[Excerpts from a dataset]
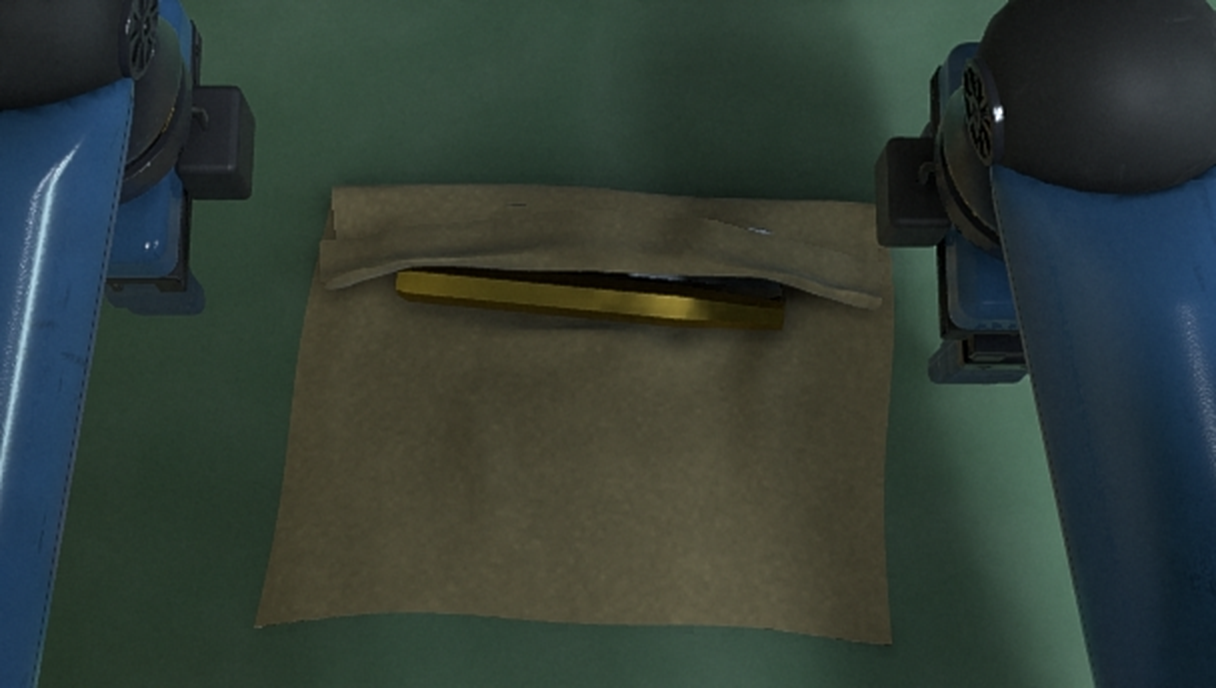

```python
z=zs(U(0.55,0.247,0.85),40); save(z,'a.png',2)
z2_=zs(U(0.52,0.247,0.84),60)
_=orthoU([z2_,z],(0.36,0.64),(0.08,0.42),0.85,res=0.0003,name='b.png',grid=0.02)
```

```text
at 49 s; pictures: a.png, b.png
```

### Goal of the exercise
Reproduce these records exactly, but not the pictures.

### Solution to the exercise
```python
z=zs(U(0.55,0.247,0.85),40); save(z,'a.png',2)
z2_=zs(U(0.52,0.247,0.84),60)
_=orthoU([z2_,z],(0.36,0.64),(0.08,0.42),0.85,res=0.0003,name='b.png',grid=0.02)
```

```text
at 49 s; pictures: a.png, b.png
```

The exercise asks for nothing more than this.